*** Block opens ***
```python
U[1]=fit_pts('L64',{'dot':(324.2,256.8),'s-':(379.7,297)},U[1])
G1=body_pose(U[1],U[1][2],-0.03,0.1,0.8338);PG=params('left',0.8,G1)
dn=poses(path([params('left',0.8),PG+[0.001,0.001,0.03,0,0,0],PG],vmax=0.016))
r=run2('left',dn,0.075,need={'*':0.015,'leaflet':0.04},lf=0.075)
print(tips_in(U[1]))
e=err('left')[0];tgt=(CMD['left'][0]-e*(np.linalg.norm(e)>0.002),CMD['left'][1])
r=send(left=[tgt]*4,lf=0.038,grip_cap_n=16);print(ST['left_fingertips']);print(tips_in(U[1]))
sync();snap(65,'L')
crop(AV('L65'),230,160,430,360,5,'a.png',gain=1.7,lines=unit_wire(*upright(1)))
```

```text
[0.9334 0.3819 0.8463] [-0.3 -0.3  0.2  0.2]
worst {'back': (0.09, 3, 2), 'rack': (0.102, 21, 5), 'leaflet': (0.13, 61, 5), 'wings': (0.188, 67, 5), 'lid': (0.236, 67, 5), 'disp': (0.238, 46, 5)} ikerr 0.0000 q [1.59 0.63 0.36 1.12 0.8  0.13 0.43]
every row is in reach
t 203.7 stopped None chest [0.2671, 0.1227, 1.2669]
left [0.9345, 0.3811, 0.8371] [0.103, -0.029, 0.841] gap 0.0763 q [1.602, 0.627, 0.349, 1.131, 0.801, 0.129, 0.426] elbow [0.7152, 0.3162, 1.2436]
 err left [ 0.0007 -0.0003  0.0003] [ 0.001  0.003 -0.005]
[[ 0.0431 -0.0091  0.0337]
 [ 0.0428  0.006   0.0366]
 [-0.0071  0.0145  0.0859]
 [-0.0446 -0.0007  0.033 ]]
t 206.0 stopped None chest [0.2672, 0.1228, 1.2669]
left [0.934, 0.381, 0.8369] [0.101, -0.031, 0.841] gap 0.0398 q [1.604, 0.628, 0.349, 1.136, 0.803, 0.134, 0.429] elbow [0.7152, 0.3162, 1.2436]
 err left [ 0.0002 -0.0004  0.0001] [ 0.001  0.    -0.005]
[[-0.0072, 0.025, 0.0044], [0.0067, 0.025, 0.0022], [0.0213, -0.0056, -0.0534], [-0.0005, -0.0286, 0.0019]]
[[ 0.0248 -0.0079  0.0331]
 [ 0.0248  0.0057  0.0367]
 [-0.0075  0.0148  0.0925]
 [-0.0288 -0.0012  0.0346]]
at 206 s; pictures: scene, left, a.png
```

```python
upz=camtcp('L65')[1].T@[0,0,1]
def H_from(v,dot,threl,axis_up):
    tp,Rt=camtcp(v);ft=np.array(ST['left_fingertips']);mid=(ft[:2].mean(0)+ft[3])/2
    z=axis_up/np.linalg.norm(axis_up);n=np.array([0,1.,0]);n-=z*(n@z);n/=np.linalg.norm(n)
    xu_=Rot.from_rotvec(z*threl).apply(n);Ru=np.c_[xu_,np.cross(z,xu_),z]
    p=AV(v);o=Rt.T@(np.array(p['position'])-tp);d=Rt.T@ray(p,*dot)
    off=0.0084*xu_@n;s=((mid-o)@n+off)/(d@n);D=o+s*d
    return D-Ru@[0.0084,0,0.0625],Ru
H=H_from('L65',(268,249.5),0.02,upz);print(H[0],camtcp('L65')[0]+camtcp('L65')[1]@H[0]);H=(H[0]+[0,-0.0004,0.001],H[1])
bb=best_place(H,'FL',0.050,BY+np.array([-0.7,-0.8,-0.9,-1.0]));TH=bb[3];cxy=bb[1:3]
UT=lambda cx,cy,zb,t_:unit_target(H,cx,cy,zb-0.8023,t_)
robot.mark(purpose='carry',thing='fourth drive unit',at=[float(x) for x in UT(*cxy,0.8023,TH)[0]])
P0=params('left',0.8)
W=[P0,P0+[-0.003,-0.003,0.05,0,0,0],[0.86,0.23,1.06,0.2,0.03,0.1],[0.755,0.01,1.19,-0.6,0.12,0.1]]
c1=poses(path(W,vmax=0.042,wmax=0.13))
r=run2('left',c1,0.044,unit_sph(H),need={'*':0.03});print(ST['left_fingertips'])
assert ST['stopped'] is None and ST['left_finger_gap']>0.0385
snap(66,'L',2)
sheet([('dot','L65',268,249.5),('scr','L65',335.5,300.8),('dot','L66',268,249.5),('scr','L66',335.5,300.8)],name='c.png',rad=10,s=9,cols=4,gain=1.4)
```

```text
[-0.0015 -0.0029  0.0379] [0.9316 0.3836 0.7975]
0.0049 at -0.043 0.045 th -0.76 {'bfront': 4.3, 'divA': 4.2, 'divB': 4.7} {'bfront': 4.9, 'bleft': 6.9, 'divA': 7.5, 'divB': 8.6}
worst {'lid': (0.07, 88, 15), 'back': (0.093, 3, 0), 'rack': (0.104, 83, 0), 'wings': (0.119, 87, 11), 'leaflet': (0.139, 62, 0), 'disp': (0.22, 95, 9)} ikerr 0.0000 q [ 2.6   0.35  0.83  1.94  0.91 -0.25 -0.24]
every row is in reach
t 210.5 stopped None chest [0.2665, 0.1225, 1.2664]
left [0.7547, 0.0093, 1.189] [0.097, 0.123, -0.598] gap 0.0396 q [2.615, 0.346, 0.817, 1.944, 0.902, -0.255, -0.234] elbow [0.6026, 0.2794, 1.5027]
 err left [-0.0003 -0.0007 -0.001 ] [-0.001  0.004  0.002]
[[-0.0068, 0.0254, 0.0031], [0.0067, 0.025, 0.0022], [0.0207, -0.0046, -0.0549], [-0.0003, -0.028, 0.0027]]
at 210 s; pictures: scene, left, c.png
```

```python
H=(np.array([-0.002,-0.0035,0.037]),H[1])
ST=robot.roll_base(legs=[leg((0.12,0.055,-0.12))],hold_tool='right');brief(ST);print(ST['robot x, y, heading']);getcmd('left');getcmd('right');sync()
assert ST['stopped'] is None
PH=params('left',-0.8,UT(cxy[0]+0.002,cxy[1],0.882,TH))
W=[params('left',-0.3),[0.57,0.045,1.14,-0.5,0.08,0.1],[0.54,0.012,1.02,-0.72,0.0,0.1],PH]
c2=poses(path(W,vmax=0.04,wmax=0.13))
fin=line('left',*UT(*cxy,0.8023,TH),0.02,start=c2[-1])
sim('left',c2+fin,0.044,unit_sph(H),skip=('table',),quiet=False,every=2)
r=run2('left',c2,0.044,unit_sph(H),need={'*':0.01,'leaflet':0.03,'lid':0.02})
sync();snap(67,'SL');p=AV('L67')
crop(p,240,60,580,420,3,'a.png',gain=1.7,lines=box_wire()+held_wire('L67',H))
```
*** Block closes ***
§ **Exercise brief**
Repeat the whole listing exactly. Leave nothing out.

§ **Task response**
```python
U[1]=fit_pts('L64',{'dot':(324.2,256.8),'s-':(379.7,297)},U[1])
G1=body_pose(U[1],U[1][2],-0.03,0.1,0.8338);PG=params('left',0.8,G1)
dn=poses(path([params('left',0.8),PG+[0.001,0.001,0.03,0,0,0],PG],vmax=0.016))
r=run2('left',dn,0.075,need={'*':0.015,'leaflet':0.04},lf=0.075)
print(tips_in(U[1]))
e=err('left')[0];tgt=(CMD['left'][0]-e*(np.linalg.norm(e)>0.002),CMD['left'][1])
r=send(left=[tgt]*4,lf=0.038,grip_cap_n=16);print(ST['left_fingertips']);print(tips_in(U[1]))
sync();snap(65,'L')
crop(AV('L65'),230,160,430,360,5,'a.png',gain=1.7,lines=unit_wire(*upright(1)))
```

```text
[0.9334 0.3819 0.8463] [-0.3 -0.3  0.2  0.2]
worst {'back': (0.09, 3, 2), 'rack': (0.102, 21, 5), 'leaflet': (0.13, 61, 5), 'wings': (0.188, 67, 5), 'lid': (0.236, 67, 5), 'disp': (0.238, 46, 5)} ikerr 0.0000 q [1.59 0.63 0.36 1.12 0.8  0.13 0.43]
every row is in reach
t 203.7 stopped None chest [0.2671, 0.1227, 1.2669]
left [0.9345, 0.3811, 0.8371] [0.103, -0.029, 0.841] gap 0.0763 q [1.602, 0.627, 0.349, 1.131, 0.801, 0.129, 0.426] elbow [0.7152, 0.3162, 1.2436]
 err left [ 0.0007 -0.0003  0.0003] [ 0.001  0.003 -0.005]
[[ 0.0431 -0.0091  0.0337]
 [ 0.0428  0.006   0.0366]
 [-0.0071  0.0145  0.0859]
 [-0.0446 -0.0007  0.033 ]]
t 206.0 stopped None chest [0.2672, 0.1228, 1.2669]
left [0.934, 0.381, 0.8369] [0.101, -0.031, 0.841] gap 0.0398 q [1.604, 0.628, 0.349, 1.136, 0.803, 0.134, 0.429] elbow [0.7152, 0.3162, 1.2436]
 err left [ 0.0002 -0.0004  0.0001] [ 0.001  0.    -0.005]
[[-0.0072, 0.025, 0.0044], [0.0067, 0.025, 0.0022], [0.0213, -0.0056, -0.0534], [-0.0005, -0.0286, 0.0019]]
[[ 0.0248 -0.0079  0.0331]
 [ 0.0248  0.0057  0.0367]
 [-0.0075  0.0148  0.0925]
 [-0.0288 -0.0012  0.0346]]
at 206 s; pictures: scene, left, a.png
```

```python
upz=camtcp('L65')[1].T@[0,0,1]
def H_from(v,dot,threl,axis_up):
    tp,Rt=camtcp(v);ft=np.array(ST['left_fingertips']);mid=(ft[:2].mean(0)+ft[3])/2
    z=axis_up/np.linalg.norm(axis_up);n=np.array([0,1.,0]);n-=z*(n@z);n/=np.linalg.norm(n)
    xu_=Rot.from_rotvec(z*threl).apply(n);Ru=np.c_[xu_,np.cross(z,xu_),z]
    p=AV(v);o=Rt.T@(np.array(p['position'])-tp);d=Rt.T@ray(p,*dot)
    off=0.0084*xu_@n;s=((mid-o)@n+off)/(d@n);D=o+s*d
    return D-Ru@[0.0084,0,0.0625],Ru
H=H_from('L65',(268,249.5),0.02,upz);print(H[0],camtcp('L65')[0]+camtcp('L65')[1]@H[0]);H=(H[0]+[0,-0.0004,0.001],H[1])
bb=best_place(H,'FL',0.050,BY+np.array([-0.7,-0.8,-0.9,-1.0]));TH=bb[3];cxy=bb[1:3]
UT=lambda cx,cy,zb,t_:unit_target(H,cx,cy,zb-0.8023,t_)
robot.mark(purpose='carry',thing='fourth drive unit',at=[float(x) for x in UT(*cxy,0.8023,TH)[0]])
P0=params('left',0.8)
W=[P0,P0+[-0.003,-0.003,0.05,0,0,0],[0.86,0.23,1.06,0.2,0.03,0.1],[0.755,0.01,1.19,-0.6,0.12,0.1]]
c1=poses(path(W,vmax=0.042,wmax=0.13))
r=run2('left',c1,0.044,unit_sph(H),need={'*':0.03});print(ST['left_fingertips'])
assert ST['stopped'] is None and ST['left_finger_gap']>0.0385
snap(66,'L',2)
sheet([('dot','L65',268,249.5),('scr','L65',335.5,300.8),('dot','L66',268,249.5),('scr','L66',335.5,300.8)],name='c.png',rad=10,s=9,cols=4,gain=1.4)
```

```text
[-0.0015 -0.0029  0.0379] [0.9316 0.3836 0.7975]
0.0049 at -0.043 0.045 th -0.76 {'bfront': 4.3, 'divA': 4.2, 'divB': 4.7} {'bfront': 4.9, 'bleft': 6.9, 'divA': 7.5, 'divB': 8.6}
worst {'lid': (0.07, 88, 15), 'back': (0.093, 3, 0), 'rack': (0.104, 83, 0), 'wings': (0.119, 87, 11), 'leaflet': (0.139, 62, 0), 'disp': (0.22, 95, 9)} ikerr 0.0000 q [ 2.6   0.35  0.83  1.94  0.91 -0.25 -0.24]
every row is in reach
t 210.5 stopped None chest [0.2665, 0.1225, 1.2664]
left [0.7547, 0.0093, 1.189] [0.097, 0.123, -0.598] gap 0.0396 q [2.615, 0.346, 0.817, 1.944, 0.902, -0.255, -0.234] elbow [0.6026, 0.2794, 1.5027]
 err left [-0.0003 -0.0007 -0.001 ] [-0.001  0.004  0.002]
[[-0.0068, 0.0254, 0.0031], [0.0067, 0.025, 0.0022], [0.0207, -0.0046, -0.0549], [-0.0003, -0.028, 0.0027]]
at 210 s; pictures: scene, left, c.png
```

```python
H=(np.array([-0.002,-0.0035,0.037]),H[1])
ST=robot.roll_base(legs=[leg((0.12,0.055,-0.12))],hold_tool='right');brief(ST);print(ST['robot x, y, heading']);getcmd('left');getcmd('right');sync()
assert ST['stopped'] is None
PH=params('left',-0.8,UT(cxy[0]+0.002,cxy[1],0.882,TH))
W=[params('left',-0.3),[0.57,0.045,1.14,-0.5,0.08,0.1],[0.54,0.012,1.02,-0.72,0.0,0.1],PH]
c2=poses(path(W,vmax=0.04,wmax=0.13))
fin=line('left',*UT(*cxy,0.8023,TH),0.02,start=c2[-1])
sim('left',c2+fin,0.044,unit_sph(H),skip=('table',),quiet=False,every=2)
r=run2('left',c2,0.044,unit_sph(H),need={'*':0.01,'leaflet':0.03,'lid':0.02})
sync();snap(67,'SL');p=AV('L67')
crop(p,240,60,580,420,3,'a.png',gain=1.7,lines=box_wire()+held_wire('L67',H))
```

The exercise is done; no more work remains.